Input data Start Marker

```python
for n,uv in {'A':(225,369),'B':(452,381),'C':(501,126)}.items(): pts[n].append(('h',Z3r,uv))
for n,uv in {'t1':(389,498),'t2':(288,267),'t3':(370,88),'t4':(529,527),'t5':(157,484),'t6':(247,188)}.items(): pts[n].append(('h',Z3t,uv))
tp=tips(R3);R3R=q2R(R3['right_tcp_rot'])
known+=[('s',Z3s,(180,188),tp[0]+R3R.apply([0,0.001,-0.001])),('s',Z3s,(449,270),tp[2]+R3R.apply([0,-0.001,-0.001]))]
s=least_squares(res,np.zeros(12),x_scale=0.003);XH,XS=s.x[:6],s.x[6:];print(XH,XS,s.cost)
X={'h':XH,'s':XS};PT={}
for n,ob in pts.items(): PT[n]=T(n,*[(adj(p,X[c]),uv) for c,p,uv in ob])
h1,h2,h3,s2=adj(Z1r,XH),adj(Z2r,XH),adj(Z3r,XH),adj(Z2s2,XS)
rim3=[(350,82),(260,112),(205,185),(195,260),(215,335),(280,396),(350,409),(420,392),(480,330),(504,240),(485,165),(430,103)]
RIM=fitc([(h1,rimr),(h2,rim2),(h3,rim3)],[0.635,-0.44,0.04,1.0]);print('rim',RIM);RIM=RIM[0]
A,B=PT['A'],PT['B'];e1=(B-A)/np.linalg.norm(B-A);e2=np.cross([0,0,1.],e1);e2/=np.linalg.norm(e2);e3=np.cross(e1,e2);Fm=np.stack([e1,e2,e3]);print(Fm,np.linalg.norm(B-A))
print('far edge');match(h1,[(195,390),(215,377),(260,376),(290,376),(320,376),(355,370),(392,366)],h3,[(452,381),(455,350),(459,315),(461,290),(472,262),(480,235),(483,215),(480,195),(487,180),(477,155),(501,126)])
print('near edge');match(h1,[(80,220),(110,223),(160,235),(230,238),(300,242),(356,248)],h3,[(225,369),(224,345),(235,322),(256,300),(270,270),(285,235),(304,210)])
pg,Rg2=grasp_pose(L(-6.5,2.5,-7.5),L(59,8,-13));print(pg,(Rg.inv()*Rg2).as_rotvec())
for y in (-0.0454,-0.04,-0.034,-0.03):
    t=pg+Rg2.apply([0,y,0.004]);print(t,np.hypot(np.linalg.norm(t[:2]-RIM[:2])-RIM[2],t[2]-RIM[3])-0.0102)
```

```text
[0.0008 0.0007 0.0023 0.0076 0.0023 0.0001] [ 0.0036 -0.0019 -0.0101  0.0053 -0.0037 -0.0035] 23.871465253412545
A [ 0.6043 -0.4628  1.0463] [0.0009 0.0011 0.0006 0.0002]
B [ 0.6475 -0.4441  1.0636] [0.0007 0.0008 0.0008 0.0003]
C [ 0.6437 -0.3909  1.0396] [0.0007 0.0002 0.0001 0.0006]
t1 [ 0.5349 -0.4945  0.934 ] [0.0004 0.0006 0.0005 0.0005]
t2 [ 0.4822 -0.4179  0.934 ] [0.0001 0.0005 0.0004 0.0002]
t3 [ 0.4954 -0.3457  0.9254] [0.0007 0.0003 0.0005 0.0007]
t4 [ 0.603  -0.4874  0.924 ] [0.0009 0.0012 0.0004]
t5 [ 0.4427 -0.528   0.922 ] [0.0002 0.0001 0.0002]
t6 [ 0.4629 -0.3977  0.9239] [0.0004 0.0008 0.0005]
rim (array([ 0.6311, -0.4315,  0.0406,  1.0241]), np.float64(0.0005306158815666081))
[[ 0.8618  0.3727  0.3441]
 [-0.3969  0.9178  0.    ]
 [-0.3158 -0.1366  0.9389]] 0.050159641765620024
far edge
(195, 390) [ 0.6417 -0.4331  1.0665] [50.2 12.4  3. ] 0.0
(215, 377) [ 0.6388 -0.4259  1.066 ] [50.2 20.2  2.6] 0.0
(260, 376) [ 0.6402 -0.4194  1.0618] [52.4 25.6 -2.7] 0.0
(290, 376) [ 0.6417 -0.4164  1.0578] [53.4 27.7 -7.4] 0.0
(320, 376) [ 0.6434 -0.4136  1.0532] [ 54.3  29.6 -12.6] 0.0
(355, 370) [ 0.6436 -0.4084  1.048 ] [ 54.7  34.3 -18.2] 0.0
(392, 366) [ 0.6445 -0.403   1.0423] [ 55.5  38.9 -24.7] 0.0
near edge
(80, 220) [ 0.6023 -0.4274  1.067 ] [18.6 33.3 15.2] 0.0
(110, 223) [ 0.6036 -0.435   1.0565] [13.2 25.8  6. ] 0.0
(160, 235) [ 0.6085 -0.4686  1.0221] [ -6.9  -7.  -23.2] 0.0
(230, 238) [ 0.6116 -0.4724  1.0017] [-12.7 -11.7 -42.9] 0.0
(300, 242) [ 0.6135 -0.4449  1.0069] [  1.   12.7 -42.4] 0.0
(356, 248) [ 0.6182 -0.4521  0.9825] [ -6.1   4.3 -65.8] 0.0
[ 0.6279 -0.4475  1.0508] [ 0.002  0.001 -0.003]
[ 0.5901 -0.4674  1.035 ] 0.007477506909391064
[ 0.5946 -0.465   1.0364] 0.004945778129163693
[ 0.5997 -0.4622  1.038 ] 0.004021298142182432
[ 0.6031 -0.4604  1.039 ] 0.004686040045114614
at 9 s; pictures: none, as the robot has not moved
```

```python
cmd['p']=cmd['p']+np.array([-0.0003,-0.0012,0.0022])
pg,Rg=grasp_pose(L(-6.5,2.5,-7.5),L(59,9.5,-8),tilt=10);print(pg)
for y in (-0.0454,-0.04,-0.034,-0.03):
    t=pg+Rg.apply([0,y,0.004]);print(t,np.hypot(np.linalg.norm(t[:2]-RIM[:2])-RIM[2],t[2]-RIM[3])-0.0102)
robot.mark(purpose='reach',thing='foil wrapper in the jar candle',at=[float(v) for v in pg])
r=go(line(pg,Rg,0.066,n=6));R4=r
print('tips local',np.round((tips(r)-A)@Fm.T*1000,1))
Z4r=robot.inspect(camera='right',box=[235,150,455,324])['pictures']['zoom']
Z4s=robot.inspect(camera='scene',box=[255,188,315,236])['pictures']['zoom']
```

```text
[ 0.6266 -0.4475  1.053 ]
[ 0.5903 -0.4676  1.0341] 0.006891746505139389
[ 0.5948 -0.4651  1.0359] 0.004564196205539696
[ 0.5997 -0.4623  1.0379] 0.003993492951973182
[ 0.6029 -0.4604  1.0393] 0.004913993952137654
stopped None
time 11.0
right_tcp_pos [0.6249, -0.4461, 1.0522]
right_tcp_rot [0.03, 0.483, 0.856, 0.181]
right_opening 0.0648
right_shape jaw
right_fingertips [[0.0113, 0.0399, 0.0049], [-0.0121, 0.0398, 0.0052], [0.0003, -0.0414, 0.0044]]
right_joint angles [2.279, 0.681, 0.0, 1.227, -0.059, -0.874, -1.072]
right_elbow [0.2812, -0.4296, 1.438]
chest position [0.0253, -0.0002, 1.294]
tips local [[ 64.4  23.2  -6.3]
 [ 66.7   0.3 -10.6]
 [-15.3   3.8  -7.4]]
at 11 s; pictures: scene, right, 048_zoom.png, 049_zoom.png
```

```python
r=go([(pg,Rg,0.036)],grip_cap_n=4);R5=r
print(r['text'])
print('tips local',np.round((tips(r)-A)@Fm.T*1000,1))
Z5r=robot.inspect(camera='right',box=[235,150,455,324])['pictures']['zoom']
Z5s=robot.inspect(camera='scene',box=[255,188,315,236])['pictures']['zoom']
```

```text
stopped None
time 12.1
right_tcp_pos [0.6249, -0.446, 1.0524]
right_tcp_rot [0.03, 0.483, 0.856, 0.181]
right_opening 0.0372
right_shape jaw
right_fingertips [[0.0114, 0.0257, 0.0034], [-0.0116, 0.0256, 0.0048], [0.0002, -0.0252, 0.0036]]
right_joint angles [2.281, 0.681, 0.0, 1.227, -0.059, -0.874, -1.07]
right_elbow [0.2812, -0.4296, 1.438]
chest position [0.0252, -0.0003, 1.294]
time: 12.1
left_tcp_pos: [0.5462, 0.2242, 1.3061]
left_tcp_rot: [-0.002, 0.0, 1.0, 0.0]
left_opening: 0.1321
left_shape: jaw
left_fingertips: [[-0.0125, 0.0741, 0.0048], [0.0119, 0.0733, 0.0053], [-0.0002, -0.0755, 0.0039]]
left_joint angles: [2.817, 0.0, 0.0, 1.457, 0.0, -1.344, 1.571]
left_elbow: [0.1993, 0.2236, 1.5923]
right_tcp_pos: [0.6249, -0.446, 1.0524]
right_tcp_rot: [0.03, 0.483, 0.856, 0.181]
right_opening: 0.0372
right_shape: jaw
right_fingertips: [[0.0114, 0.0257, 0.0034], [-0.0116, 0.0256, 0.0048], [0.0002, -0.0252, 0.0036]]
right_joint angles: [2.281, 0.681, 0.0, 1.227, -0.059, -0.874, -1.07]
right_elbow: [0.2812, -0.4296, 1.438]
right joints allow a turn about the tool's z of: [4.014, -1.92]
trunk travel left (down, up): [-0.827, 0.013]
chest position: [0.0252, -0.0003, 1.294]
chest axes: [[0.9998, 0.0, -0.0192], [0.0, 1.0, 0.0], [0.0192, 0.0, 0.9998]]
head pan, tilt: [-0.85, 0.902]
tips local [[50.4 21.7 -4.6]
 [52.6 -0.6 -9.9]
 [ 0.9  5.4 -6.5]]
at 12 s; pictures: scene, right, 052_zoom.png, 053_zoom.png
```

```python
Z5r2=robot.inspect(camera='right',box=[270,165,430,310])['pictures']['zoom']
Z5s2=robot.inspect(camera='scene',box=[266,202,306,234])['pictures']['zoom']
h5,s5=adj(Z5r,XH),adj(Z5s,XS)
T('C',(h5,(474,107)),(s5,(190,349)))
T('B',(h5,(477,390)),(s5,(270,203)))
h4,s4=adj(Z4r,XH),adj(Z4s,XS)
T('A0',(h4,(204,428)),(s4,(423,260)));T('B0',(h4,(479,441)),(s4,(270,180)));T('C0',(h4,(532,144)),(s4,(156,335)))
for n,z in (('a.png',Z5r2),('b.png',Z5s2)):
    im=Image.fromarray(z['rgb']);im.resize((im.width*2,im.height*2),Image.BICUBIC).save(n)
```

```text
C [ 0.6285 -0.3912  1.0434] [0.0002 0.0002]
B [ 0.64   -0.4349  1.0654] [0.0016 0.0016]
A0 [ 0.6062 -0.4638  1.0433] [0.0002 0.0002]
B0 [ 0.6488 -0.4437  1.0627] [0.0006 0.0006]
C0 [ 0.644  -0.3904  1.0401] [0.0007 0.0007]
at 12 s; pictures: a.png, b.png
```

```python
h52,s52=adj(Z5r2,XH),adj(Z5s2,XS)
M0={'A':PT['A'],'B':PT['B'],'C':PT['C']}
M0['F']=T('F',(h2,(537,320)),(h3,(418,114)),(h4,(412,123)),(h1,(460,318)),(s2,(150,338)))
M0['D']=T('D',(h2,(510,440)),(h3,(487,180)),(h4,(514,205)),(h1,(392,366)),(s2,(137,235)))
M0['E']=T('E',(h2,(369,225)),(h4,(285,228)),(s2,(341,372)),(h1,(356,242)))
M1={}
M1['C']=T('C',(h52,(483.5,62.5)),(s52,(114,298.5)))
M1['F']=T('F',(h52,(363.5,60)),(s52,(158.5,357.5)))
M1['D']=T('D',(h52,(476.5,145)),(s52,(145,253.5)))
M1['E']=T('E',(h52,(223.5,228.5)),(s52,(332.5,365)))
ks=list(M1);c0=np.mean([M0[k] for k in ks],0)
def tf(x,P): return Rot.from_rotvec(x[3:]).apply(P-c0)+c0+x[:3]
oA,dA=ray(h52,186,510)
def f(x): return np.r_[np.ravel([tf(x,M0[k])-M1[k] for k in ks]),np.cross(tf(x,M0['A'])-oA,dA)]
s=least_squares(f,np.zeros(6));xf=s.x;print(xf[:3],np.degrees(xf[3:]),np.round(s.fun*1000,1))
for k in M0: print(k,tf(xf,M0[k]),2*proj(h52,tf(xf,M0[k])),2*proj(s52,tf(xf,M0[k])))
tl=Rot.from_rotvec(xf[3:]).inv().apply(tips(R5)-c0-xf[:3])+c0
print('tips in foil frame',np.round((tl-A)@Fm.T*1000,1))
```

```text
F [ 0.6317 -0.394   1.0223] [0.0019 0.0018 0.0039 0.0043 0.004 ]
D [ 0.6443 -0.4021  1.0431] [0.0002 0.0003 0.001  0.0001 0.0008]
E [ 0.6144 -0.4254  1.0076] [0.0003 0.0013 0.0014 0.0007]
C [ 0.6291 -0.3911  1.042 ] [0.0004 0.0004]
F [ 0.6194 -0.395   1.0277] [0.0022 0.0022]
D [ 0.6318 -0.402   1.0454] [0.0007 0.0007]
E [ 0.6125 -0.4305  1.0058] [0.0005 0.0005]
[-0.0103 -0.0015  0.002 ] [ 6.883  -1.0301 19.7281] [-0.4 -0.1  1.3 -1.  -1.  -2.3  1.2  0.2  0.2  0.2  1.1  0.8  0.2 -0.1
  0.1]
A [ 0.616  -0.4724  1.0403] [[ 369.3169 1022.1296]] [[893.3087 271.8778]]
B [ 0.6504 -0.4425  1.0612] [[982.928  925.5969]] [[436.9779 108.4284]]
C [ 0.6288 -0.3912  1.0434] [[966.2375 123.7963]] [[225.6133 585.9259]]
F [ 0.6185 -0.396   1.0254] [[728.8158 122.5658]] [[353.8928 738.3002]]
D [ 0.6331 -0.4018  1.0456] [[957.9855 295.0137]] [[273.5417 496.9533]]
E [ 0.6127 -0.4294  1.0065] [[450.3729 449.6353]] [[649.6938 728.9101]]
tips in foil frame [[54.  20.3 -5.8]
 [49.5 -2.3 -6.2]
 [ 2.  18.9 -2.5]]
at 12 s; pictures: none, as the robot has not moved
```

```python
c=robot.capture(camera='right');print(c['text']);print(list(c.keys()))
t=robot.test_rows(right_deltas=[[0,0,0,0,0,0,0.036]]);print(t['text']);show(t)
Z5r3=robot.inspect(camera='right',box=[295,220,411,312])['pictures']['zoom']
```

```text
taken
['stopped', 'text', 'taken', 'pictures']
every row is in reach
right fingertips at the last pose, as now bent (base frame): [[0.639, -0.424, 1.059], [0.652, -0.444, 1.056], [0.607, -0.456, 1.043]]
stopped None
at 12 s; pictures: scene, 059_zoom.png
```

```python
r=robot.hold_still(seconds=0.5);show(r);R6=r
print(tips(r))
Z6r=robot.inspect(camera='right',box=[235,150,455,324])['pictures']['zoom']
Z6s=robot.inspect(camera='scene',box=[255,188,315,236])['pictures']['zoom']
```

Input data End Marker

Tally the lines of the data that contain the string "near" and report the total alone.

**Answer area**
2